Через несколько минут я лежал на столе, надо мной стоял Петр Петрович и черными вишнями глаз внимательно осматривал левую кисть руки и левый бок.
— Пустяки, — сказал он, — ну, а теперь, голубчик, почитай нам из «Божественной комедии», а мы послушаем. Ну, начинай. Читать можешь с закрытыми глазами.
Я стал читать 29-ю песню:
О, что за вид являли безотрадныйЛежавшие недвижно кучей смрадной!За шагом шаг мы двигались во мглеСреди больных, стонавших от недугаИ ползавших бессильно по земле.
А в это время Петр Петрович говорил Михаилу Васильевичу:
— Некрасов верно предсказал, что придет времечко, когда не Милорда глупого, а Гоголя, Белинского мужик с базара понесет.
— Вы что же думаете — оно пришло?
— Пришло, Михаил Васильевич, пришло. Ты разве не видишь, что мужичок не Гоголя тащит, а великого Данте?
— Но ведь это редкостный экземпляр.
— Да, но это показательно.
— Еще далеко…
— Нет, недалеко. Он, мужичок, уже идет с своей культурой… Он скоро предъявит нам жестокий счет на понимание не только Гоголя, Белинского, но и Данте.
Невыносимая боль подступила к моему сердцу, в глазах потемнело, и мой рассудок стал мутиться, и слова «Божественной комедии» стали застывать на моем языке:
…и что за вид являет безотрадный…
— Читай, читай, голубчик… Читай!
Но я сорвался со стола, поплыл, поплыл в мутно-розовое пространство, и мне так стало хорошо, а главное — я почувствовал себя гораздо легче пуха одуванчика.
1924—1926
Часть третья
У ЖИЗНИ В ОТПУСКУ
IГолова тяжелая. Во рту сухо. Вокруг мрак. Тишина. Только где-то в стороне, во мраке, гул, лязг и звон металла. Оттуда же отдельные человеческие голоса. «Что со мной?» — невольно подумал я и стал всматриваться. Никого.

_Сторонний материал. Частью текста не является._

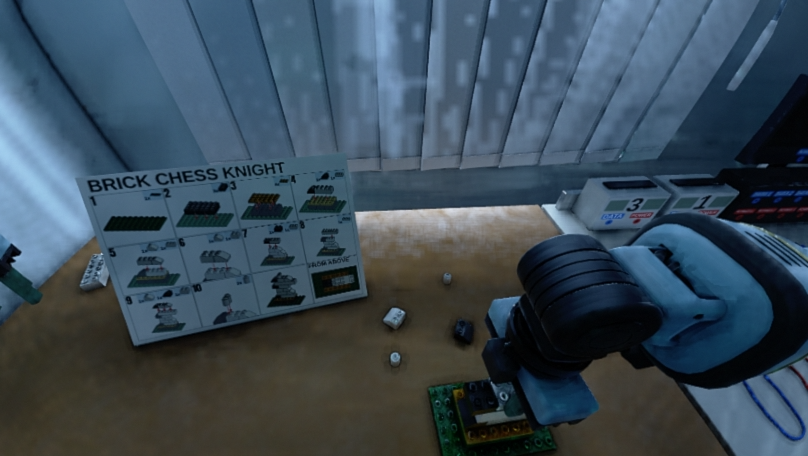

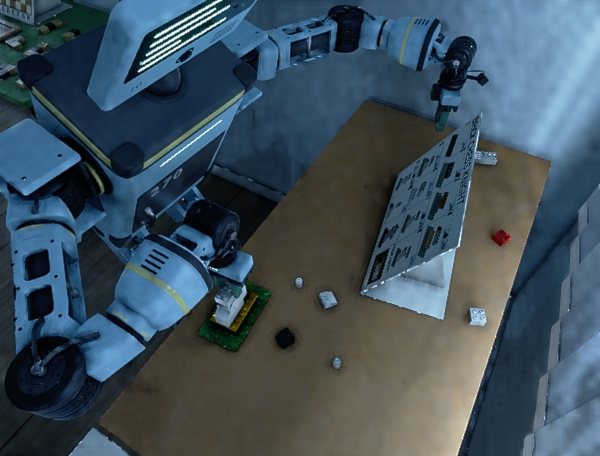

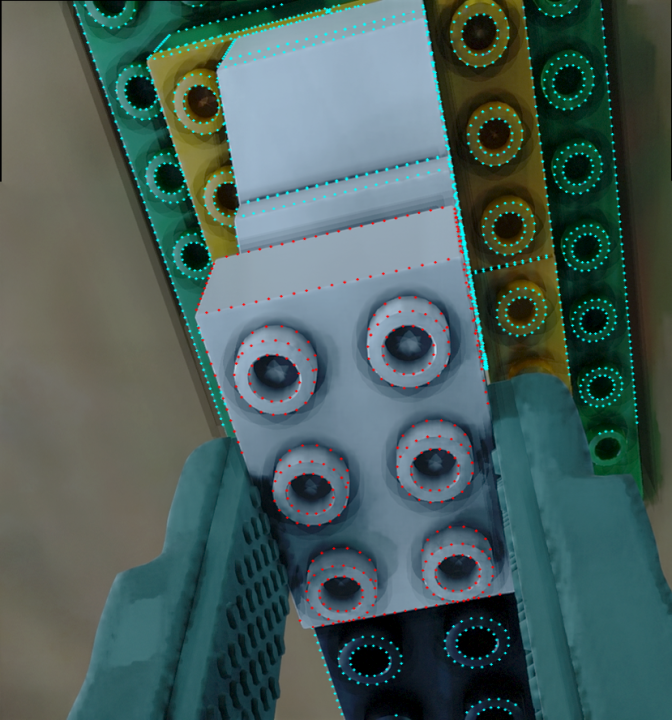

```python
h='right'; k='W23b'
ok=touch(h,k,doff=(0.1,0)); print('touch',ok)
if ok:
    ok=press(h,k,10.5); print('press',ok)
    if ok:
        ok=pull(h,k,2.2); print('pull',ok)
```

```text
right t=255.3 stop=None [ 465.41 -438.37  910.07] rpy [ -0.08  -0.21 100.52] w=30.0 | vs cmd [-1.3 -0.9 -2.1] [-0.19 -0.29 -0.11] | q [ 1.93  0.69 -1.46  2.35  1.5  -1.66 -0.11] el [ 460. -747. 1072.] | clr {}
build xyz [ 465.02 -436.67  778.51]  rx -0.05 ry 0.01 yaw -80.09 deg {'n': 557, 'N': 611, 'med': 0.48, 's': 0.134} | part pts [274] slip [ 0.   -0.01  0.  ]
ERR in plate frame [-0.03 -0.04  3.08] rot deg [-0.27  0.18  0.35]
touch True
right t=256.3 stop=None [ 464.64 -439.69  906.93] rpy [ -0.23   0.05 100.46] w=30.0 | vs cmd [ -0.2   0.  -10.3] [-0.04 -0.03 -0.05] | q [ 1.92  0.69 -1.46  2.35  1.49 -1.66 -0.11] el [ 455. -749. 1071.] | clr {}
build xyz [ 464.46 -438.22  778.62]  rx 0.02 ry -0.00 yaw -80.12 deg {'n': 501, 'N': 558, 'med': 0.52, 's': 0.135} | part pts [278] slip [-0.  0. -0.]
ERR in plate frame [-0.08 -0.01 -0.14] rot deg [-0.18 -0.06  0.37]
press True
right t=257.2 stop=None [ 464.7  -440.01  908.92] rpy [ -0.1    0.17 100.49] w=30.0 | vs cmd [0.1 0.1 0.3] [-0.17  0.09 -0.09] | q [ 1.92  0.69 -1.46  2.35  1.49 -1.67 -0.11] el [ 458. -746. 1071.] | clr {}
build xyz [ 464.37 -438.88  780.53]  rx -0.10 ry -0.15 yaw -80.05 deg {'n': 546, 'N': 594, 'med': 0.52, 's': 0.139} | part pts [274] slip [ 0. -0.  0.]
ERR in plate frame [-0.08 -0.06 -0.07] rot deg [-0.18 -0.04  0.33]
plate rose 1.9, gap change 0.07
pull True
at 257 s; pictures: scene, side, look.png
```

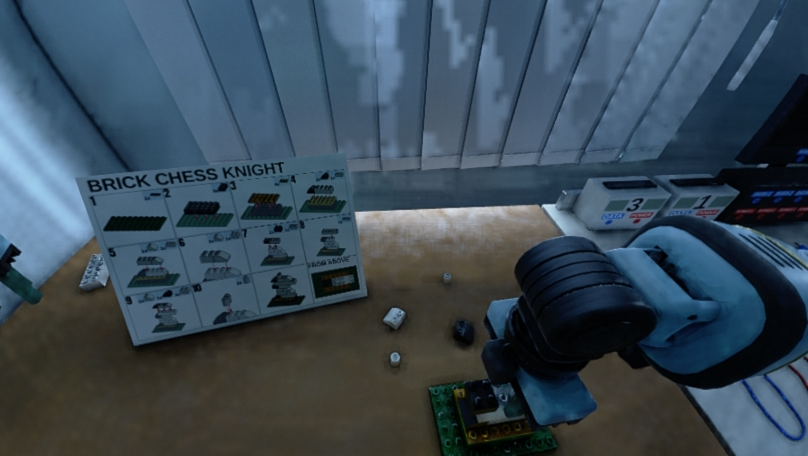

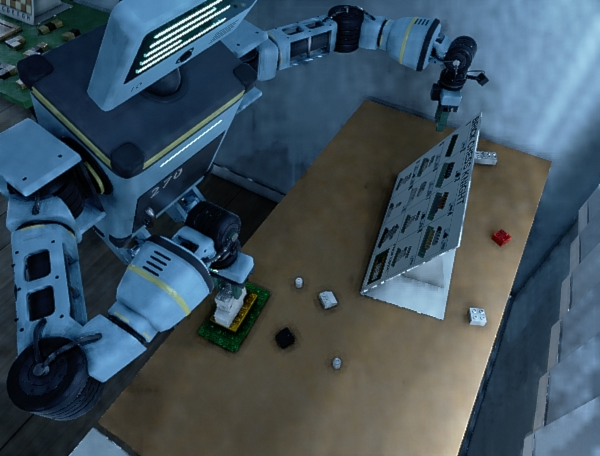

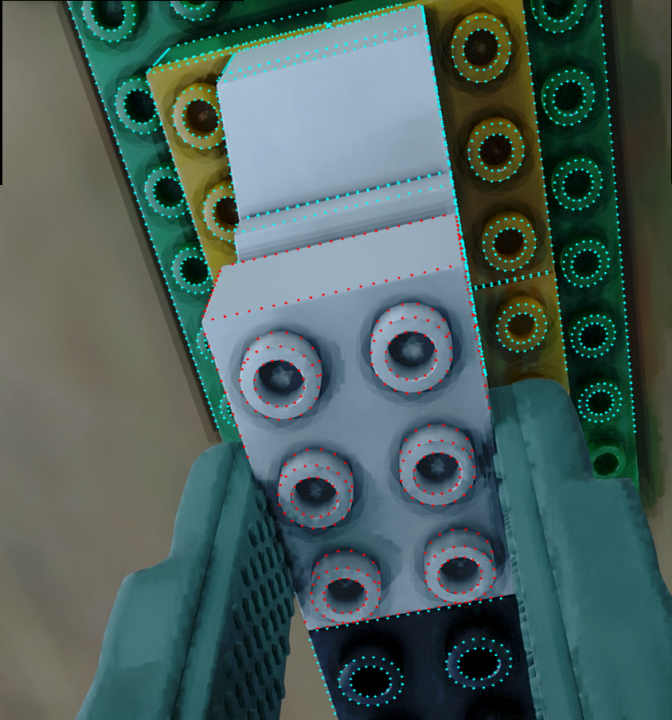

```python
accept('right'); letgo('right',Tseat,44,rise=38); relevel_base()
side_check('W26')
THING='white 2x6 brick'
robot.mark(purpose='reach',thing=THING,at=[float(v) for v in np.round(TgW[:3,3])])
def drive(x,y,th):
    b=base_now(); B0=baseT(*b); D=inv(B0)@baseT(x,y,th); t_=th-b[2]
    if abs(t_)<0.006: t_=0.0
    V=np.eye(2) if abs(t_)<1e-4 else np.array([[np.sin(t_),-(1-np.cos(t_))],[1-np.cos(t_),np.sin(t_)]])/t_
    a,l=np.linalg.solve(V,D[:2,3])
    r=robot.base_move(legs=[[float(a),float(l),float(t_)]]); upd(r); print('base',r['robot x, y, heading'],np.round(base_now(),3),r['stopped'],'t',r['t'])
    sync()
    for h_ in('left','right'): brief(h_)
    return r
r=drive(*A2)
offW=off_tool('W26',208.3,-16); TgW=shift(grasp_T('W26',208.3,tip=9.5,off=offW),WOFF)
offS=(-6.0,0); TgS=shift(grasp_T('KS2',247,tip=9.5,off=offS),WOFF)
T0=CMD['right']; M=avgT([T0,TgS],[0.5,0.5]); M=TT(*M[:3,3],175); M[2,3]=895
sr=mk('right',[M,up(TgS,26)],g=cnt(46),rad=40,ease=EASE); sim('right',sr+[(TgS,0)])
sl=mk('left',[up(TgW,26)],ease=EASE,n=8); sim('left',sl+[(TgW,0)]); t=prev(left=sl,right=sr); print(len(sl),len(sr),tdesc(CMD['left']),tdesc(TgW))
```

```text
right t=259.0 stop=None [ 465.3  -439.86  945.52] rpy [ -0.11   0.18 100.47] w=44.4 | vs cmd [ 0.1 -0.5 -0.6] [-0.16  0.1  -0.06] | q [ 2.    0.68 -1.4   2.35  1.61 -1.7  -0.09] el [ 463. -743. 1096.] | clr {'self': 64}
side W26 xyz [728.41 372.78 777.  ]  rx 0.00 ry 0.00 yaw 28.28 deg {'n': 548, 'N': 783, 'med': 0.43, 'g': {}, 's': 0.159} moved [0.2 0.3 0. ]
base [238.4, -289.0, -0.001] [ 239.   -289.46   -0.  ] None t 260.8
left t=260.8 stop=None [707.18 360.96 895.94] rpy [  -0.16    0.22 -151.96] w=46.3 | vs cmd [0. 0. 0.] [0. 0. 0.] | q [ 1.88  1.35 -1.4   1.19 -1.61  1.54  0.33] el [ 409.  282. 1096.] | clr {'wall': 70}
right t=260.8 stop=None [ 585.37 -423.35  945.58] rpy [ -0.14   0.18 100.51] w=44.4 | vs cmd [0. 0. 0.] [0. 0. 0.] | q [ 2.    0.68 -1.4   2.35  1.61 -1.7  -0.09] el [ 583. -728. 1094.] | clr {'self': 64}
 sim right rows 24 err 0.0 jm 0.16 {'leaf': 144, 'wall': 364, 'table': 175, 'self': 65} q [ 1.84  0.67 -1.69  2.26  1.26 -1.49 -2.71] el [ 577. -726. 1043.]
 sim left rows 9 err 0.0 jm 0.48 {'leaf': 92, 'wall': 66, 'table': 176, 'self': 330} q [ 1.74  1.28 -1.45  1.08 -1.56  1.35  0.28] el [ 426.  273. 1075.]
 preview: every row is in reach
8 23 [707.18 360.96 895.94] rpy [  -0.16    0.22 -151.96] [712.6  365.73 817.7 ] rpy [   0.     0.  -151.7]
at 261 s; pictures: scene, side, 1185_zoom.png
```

Веки закрылись, давили на зрачки… «Кажется, что я нахожусь в яме?» Колыхнулся мрак, поднялся, как занавес. В глазах: зал, раненые на соломе, врачи и санитары в белых халатах, забрызганных кровью, простые сосновые столы. Я хотел поднять голову и не мог. Открыл веки: не вижу зала, соломы и столов. Нет врачей, санитаров и раненых. Мрак. Сладковатый запах. Он неприятен, как смоченная в теплом уксусе вата. Он лез в нос и рот. Я задыхался.